The full bill for completion – with all the extras – is $3.9 million. “I’m thinking and trusting we’ll get the whole thing,” Hotch told the crowd.
Hotch was philosophical this week when asked if raising the amount and completing the project in 17 months was realistic. “None of this is realistic. The whole thing’s not realistic. It’s bigger than Klukwan but we’re going for it. I know we have a lot of support outside Klukwan.”
Hotch said Friday there’s about $200,000 remaining from a $3.5 million state grant that paid for the project’s Phase 1, reaching completion now with the installation of yellow cedar corner boards on the center’s exterior.
Upcoming requests will include $750,000 from the Rasmuson Foundation, $600,000 from the Murdoch Charitable Trust, $350,000 from Art Place, $150,000 from Surdna Foundation, $40,000 from the National Park Service, and $43,000 from the Institute of Museum and Library Services.
Those sources would still leave the project about $1.8 million short of completion, and Hotch said this week she’ll be looking for a grant from the Alaska Legislature to help fill that gap.
“These (grant requests) are all competitive. We don’t know if we’re going to get them. We’re a small community and we’re trying to do a big thing. If you want to support the project in another way, you can write to the legislature and write to the governor,” Hotch said at the dinner.
Hotch said the center will include four major exhibits: a “cultural landscape map,” the clan house (which will incorporate historic Whale House carvings), subsistence and Chilkat weaving. Those exhibits will cost $710,000. Several grants already have been received for exhibit work including $50,000 from the National Endowment for the Arts for the cultural map and several others from the National Park Service and IMLS.
Hotch said the center’s interior contains stacks of wood and piles of wood chips from carvers using adzes, who’ll work through the winter to make wallboards for the replica clan house, using spruce beams from Klukwan. “It has special significance to us because they’re our trees and our carvers are working on it.”
The building costs $2,000 per month to heat during the winter. Hotch said contractor Dawson Construction has said completion of the center would take 6-7 months, once funding is secured. Exhibits would be installed after that, she said.
Hotch said the replica clan house, featuring the Whale House pieces, will be available for clan ceremonies. The four house posts and wall screen of the Whale House are considered some of the finest pieces of indigenous Northwest Coast art, but they won’t be under glass, Hotch said.
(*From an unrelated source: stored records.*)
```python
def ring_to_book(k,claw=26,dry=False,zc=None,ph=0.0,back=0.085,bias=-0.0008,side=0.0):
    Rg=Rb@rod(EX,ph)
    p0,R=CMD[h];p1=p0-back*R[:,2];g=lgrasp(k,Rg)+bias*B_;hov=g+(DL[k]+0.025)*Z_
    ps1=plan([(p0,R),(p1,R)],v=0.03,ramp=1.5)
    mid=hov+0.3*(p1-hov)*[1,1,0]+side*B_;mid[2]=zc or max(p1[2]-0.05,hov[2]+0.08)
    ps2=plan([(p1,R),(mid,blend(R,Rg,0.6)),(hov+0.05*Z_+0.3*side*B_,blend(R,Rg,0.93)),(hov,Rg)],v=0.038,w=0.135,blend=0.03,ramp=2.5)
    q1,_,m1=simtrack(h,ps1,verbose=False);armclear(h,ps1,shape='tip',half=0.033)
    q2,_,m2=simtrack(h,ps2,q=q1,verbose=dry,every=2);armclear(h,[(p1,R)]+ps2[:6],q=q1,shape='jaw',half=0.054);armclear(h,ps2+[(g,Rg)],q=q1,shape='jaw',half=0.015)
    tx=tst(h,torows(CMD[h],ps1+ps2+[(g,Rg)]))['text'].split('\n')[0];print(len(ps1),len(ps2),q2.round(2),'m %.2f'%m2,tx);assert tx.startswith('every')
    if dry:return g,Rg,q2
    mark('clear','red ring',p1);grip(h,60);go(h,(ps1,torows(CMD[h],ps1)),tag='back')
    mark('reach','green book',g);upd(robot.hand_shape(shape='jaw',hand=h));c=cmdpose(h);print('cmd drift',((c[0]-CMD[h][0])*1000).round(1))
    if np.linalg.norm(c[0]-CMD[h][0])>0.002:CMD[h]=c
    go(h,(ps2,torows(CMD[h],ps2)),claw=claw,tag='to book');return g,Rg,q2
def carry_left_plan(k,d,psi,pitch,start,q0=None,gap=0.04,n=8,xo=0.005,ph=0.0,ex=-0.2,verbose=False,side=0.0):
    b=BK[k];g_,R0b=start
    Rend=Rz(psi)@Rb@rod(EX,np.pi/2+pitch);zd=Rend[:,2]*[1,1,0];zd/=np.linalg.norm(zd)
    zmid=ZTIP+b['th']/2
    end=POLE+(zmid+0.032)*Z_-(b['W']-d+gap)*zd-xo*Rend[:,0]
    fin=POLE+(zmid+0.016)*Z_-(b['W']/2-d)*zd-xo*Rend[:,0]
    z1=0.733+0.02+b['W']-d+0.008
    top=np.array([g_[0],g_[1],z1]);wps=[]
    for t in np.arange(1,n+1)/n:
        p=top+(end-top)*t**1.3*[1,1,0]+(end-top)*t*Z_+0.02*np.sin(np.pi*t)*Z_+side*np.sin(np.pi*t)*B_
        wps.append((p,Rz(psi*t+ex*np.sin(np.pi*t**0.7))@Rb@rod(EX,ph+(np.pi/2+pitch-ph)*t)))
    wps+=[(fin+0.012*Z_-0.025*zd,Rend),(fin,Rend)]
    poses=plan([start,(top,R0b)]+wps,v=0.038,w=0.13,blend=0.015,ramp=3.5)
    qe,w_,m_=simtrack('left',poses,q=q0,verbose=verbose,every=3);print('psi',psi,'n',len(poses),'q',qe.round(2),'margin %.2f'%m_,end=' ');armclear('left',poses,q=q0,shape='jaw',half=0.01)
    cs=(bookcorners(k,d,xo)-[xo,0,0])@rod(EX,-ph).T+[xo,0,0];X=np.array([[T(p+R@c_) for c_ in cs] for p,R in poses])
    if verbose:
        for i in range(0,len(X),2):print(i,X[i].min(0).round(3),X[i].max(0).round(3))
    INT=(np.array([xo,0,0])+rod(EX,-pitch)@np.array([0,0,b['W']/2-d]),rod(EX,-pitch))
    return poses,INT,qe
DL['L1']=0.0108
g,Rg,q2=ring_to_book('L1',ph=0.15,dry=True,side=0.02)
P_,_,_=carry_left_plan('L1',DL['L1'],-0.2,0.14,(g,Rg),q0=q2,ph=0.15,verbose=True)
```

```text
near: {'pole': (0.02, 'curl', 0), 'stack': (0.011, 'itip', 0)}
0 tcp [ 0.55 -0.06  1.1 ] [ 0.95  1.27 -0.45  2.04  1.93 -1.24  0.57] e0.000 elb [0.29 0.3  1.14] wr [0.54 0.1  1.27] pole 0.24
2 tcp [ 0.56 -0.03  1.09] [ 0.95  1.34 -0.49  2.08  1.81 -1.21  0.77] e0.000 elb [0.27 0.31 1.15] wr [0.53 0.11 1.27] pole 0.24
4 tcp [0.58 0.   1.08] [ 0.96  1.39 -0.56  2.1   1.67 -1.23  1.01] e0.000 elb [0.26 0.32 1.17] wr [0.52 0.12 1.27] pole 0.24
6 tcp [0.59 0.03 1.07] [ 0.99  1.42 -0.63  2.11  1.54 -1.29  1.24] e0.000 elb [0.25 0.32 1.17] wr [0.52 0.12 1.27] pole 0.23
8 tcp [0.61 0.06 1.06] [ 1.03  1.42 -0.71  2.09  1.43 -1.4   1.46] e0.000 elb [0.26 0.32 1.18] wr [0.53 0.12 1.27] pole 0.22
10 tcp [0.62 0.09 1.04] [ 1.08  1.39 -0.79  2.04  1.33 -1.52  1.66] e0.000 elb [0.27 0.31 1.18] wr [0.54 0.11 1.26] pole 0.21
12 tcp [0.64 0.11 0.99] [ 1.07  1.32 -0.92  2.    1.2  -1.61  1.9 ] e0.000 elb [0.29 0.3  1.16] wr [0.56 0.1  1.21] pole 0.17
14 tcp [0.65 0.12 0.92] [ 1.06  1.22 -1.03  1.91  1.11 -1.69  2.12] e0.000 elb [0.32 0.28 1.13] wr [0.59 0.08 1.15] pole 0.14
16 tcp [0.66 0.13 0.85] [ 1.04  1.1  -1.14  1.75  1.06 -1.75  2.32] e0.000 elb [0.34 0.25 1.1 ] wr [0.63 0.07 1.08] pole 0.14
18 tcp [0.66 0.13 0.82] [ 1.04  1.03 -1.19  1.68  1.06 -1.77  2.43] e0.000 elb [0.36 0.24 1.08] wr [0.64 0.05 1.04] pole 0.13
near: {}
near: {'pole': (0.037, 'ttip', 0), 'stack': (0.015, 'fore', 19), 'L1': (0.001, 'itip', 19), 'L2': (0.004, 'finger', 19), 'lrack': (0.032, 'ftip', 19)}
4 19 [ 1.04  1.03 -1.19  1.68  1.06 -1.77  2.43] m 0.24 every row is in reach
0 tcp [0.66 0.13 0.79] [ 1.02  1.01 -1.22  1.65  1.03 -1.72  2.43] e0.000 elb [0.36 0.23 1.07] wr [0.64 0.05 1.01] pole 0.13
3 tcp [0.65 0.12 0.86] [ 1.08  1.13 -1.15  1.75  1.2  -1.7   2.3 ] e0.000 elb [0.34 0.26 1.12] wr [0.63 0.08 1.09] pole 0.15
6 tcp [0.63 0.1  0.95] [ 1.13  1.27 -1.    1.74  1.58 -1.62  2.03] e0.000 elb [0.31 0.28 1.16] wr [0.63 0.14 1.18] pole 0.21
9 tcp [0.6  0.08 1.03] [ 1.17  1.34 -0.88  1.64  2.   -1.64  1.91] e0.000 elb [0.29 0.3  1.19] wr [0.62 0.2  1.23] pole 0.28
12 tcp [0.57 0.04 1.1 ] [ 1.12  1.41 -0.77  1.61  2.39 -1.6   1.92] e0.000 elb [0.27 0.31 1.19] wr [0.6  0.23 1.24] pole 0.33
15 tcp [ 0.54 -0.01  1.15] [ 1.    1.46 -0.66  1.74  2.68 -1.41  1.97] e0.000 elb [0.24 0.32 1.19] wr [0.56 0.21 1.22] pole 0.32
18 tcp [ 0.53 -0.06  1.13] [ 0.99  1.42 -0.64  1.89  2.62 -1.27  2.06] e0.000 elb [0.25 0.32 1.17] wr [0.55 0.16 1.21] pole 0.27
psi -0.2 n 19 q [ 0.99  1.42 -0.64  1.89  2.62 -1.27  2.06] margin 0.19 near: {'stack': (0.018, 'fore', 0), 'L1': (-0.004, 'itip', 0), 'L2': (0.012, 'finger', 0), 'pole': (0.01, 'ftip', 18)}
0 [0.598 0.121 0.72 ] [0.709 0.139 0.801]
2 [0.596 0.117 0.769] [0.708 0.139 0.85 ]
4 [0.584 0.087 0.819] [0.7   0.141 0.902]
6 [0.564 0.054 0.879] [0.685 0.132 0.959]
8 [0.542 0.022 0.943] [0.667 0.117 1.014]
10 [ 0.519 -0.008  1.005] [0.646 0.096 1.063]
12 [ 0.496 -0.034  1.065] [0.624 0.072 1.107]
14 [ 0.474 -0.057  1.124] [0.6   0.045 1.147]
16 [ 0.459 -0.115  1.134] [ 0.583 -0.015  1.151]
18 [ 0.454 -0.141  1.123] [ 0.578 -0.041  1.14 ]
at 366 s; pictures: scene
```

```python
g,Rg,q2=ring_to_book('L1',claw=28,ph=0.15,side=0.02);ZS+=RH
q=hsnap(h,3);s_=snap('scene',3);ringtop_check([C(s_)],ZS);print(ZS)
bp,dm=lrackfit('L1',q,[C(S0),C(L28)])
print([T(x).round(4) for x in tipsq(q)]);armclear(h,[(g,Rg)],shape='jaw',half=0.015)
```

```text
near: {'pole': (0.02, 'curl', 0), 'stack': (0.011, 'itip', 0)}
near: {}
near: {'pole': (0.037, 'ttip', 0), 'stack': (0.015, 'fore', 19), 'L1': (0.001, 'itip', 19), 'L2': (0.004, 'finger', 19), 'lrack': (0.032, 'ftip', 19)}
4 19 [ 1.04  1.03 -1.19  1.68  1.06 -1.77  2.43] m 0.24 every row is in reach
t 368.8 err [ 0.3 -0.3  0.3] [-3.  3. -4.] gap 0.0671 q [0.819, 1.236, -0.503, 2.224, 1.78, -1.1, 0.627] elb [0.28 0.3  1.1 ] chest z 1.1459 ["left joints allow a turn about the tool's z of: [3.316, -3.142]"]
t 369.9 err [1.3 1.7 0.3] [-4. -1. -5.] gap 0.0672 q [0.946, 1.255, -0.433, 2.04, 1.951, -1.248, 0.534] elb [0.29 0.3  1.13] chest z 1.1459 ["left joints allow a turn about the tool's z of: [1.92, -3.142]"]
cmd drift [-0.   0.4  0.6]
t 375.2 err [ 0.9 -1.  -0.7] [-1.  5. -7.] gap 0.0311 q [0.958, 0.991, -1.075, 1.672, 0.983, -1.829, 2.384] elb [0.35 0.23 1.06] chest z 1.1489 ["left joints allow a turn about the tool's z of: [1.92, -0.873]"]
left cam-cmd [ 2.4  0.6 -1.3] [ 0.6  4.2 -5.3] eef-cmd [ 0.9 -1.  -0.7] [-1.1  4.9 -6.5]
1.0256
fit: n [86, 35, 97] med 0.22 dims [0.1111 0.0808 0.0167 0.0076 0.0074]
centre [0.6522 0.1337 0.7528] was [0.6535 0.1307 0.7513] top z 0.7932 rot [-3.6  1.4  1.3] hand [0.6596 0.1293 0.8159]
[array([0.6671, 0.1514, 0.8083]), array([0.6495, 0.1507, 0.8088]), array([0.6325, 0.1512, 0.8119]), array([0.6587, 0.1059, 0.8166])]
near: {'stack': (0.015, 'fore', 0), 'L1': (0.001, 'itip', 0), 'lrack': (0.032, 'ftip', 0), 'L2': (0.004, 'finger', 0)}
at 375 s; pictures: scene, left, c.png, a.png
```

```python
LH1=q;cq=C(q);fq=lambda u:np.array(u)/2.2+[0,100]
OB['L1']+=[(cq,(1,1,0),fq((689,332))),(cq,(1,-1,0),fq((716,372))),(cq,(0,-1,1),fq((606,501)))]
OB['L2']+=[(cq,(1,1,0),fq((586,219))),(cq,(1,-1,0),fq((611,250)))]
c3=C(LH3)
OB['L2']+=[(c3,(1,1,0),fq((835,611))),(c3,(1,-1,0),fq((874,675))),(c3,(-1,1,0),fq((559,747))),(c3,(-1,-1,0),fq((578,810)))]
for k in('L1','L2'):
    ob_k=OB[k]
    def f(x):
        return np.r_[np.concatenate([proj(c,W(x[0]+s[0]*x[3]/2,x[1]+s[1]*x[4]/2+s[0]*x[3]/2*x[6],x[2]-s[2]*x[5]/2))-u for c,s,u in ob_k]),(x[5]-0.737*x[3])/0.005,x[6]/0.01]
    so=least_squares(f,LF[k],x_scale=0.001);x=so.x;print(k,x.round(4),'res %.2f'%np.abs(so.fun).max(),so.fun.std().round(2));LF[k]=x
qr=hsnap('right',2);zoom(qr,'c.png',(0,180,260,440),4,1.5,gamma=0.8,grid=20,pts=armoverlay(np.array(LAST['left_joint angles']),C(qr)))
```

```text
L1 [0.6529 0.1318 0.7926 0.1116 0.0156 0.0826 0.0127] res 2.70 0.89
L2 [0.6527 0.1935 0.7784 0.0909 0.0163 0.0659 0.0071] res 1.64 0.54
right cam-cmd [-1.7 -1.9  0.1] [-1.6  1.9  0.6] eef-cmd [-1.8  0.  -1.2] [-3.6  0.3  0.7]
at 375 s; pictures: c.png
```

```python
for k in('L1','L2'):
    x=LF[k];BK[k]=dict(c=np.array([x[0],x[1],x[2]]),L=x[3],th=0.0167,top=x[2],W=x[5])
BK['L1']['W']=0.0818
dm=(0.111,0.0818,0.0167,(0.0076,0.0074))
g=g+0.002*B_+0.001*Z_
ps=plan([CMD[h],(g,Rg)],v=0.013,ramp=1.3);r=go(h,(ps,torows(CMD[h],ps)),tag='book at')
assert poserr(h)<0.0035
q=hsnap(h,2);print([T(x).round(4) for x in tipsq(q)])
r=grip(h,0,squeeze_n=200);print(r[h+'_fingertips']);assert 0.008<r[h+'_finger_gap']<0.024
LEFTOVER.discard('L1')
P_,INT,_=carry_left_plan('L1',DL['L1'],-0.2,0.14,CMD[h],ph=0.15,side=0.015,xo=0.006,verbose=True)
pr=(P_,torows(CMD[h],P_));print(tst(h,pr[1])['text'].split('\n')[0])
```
“It’s a new concept. We’re breaking ground on that idea. It’s not a museum. It’s a cultural center. The Ganaxteidi clan will be able to use that space for their ceremonies,” she said.
In addition to an agreement with the Ganaxteidi clan to display the Whale House pieces, JKHC has a loan agreement to use Chilkat pieces from the Strong family collection. Display of other ceremonial pieces will be dependent on agreements with respective clans that own them, Hotch said.
Besides adzing of clan house sections, projects for the upcoming winter include preparing for tours, starting to design a cultural landscape map, and writing grant proposals for the center’s Chilkat weaving and subsistence displays, Hotch said. “We’re moving toward the finish line on a 16-lane highway. We’re on a lot of different lanes and they’re beginning to converge.”